Preslav Nakov is an Associate Editor of the AI Communications journal and an elected member of the ACL SIGLEX board (since 2013). He served on the programme committees of the major conferences and workshops in computational linguistics, including as a co-chair of SemEval 2014-2016, and as an area chair of *SEM’13 and EMNLP’16.

Talk abstract

Exposing Paid Opinion Manipulation Trolls in News Community Forums

The practice of using opinion manipulation trolls has been reality since the rise of Internet and community forums. It has been shown that user opinions about products, companies and politics can be influenced by posts by other users in online forums and social networks. This makes it easy for companies and political parties to gain popularity by paying for “reputation management” to people or companies that write in discussion forums and social networks fake opinions from fake profiles.

During the 2013-2014 Bulgarian protests against the Oresharski cabinet, social networks and news community forums became the main “battle grounds” between supporters and opponents of the government. In that period, there was a very notable presence and activity of government supporters in Web forums. In series of leaked documents in the independent Bulgarian media Bivol, it was alleged that the ruling Socialist party was paying Internet trolls with EU Parliament money. Allegedly, these trolls were hired by a PR agency and were given specific instructions what to write.

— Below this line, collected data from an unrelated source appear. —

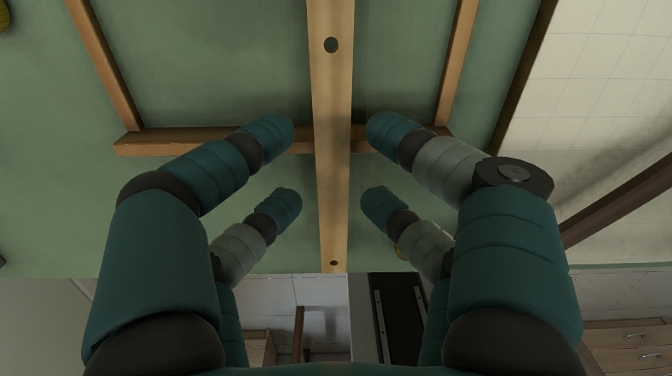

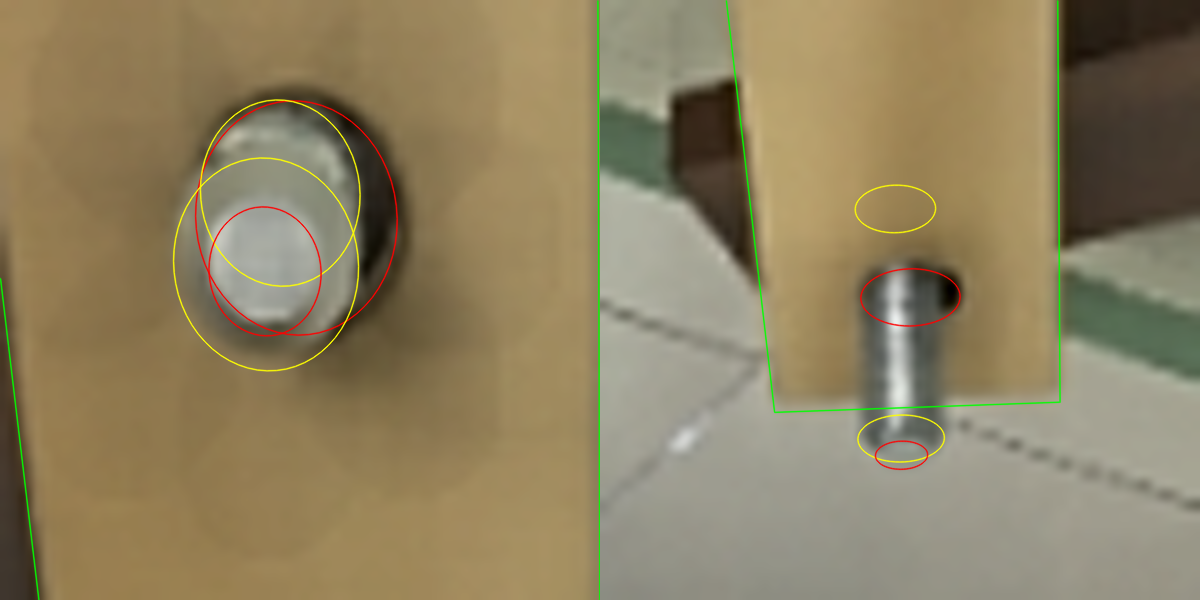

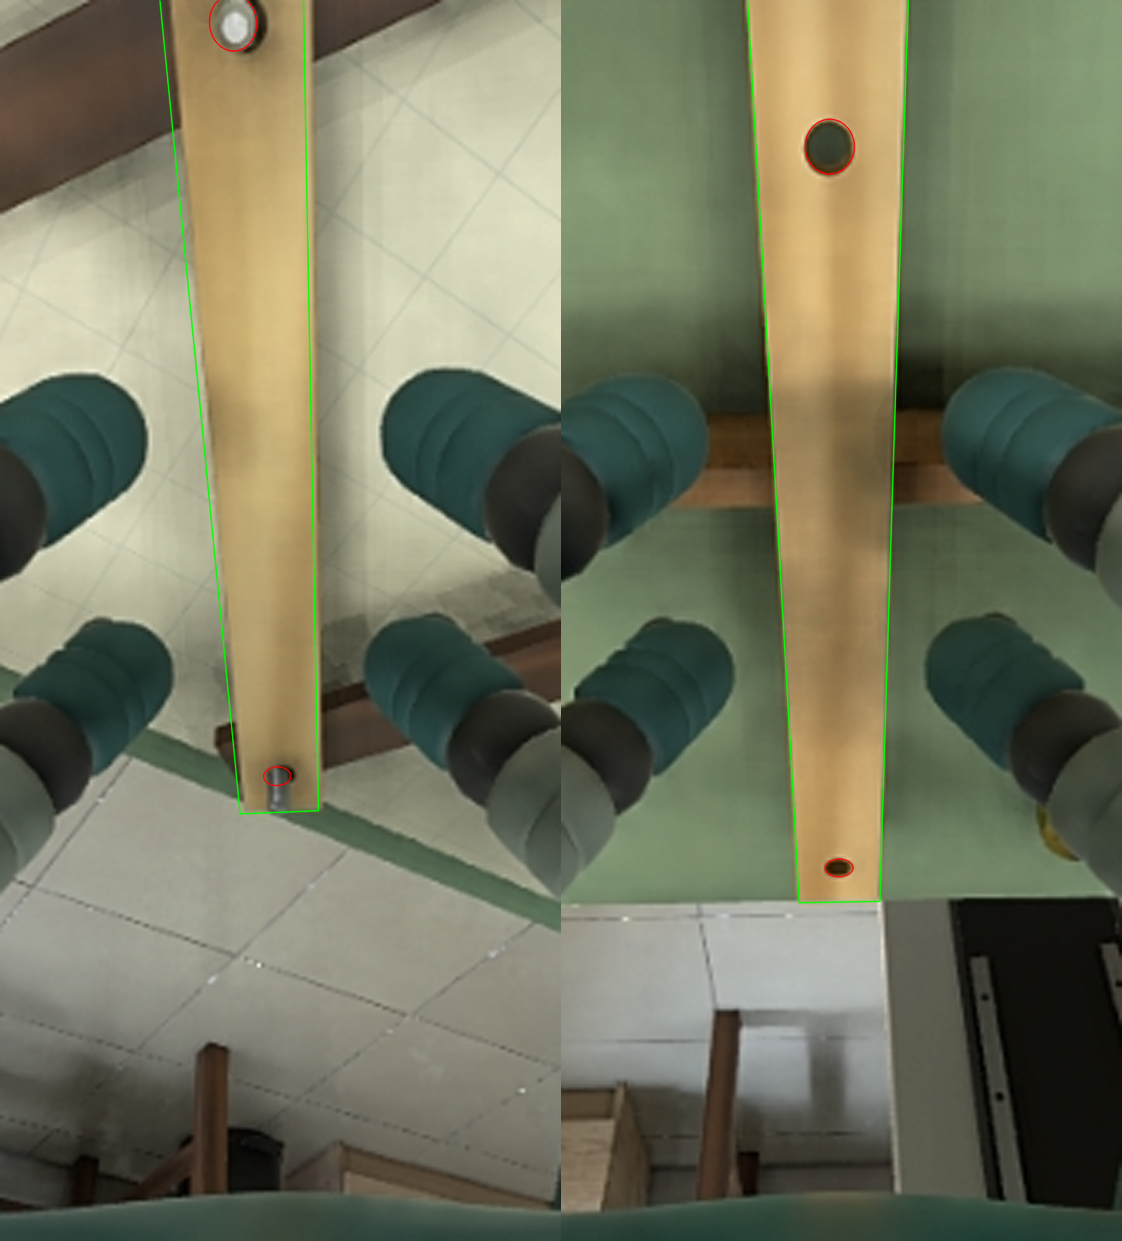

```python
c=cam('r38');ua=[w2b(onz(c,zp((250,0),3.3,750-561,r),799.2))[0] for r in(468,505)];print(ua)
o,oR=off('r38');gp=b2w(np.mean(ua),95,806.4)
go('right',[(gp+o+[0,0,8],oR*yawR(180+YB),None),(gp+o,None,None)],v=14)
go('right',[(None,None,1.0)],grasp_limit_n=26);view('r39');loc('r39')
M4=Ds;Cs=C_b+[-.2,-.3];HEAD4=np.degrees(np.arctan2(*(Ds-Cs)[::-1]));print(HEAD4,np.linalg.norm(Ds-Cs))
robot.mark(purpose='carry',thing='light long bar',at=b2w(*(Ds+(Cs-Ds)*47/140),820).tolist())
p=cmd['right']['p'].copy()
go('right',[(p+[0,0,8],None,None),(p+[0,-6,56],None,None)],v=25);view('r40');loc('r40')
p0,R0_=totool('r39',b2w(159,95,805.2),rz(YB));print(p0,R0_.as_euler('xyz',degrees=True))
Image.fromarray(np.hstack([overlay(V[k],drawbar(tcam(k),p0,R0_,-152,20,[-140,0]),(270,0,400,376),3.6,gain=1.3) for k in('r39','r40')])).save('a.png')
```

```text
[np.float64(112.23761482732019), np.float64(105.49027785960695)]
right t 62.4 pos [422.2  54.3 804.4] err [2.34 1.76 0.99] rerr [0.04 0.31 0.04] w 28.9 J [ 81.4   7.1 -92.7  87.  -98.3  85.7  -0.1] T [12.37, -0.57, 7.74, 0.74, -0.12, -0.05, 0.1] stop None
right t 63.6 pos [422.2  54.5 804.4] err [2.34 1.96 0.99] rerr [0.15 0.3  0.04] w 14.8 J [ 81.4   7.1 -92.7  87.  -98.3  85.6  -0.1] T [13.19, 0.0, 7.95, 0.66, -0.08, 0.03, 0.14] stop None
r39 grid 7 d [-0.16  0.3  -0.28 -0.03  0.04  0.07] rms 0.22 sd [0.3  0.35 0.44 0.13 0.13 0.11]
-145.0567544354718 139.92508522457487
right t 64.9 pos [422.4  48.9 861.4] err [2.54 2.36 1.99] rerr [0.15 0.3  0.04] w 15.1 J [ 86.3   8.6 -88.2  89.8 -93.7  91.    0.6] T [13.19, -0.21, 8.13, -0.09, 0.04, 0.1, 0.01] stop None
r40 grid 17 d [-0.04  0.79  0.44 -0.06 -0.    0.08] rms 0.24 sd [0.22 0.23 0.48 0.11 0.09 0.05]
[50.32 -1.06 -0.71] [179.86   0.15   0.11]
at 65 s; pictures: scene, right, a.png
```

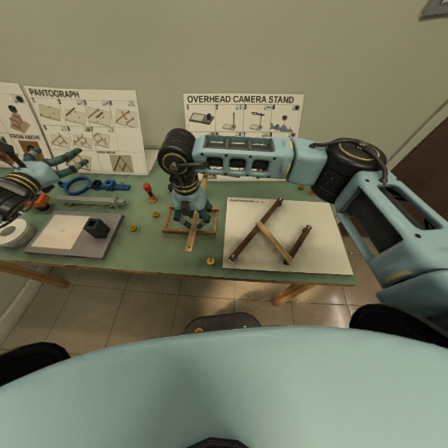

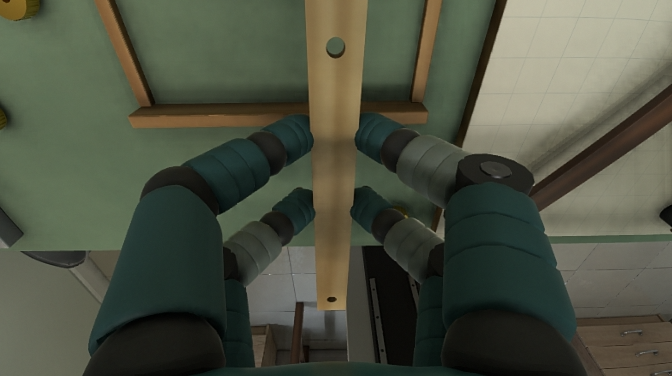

A natural question is whether such trolls can be found and exposed automatically. This is a very hard task, as there is no enough data to train a classifier; yet, it is possible to obtain some test data, as these trolls are sometimes caught and widely exposed (e.g., by Bivol). Yet, one still needs training data. We solve the problem by assuming that a user who is called a troll by several different people is likely to be one, and one who has never been called a troll is unlikely to be such. We compare the profiles of (i) paid trolls vs. (ii) “mentioned” trolls vs. (iii) non-trolls, and we further show that a classifier trained to distinguish (ii) from (iii) does quite well also at telling apart (i) from (iii).